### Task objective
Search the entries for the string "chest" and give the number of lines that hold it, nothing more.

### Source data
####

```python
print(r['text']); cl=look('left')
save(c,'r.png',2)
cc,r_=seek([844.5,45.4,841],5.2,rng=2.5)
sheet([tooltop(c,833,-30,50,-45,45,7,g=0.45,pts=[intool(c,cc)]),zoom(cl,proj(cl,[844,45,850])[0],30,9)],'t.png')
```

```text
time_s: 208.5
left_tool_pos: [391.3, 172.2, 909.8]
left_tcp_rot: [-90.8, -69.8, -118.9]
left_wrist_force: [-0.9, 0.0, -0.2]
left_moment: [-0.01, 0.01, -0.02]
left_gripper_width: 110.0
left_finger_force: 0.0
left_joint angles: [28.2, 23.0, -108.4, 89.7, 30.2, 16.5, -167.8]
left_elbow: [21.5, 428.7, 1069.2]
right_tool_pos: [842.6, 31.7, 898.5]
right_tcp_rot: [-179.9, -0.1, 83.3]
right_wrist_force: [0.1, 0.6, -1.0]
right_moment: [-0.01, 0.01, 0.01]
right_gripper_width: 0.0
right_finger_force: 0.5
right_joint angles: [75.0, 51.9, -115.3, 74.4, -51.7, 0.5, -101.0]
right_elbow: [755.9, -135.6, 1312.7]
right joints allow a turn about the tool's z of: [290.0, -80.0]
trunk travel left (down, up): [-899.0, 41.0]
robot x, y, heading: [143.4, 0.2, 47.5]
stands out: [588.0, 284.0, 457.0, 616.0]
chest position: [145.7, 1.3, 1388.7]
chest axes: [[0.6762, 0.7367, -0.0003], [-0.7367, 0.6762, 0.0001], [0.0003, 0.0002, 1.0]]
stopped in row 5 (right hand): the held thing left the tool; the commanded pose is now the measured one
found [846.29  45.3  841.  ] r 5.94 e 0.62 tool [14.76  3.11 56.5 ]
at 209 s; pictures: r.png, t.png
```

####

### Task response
2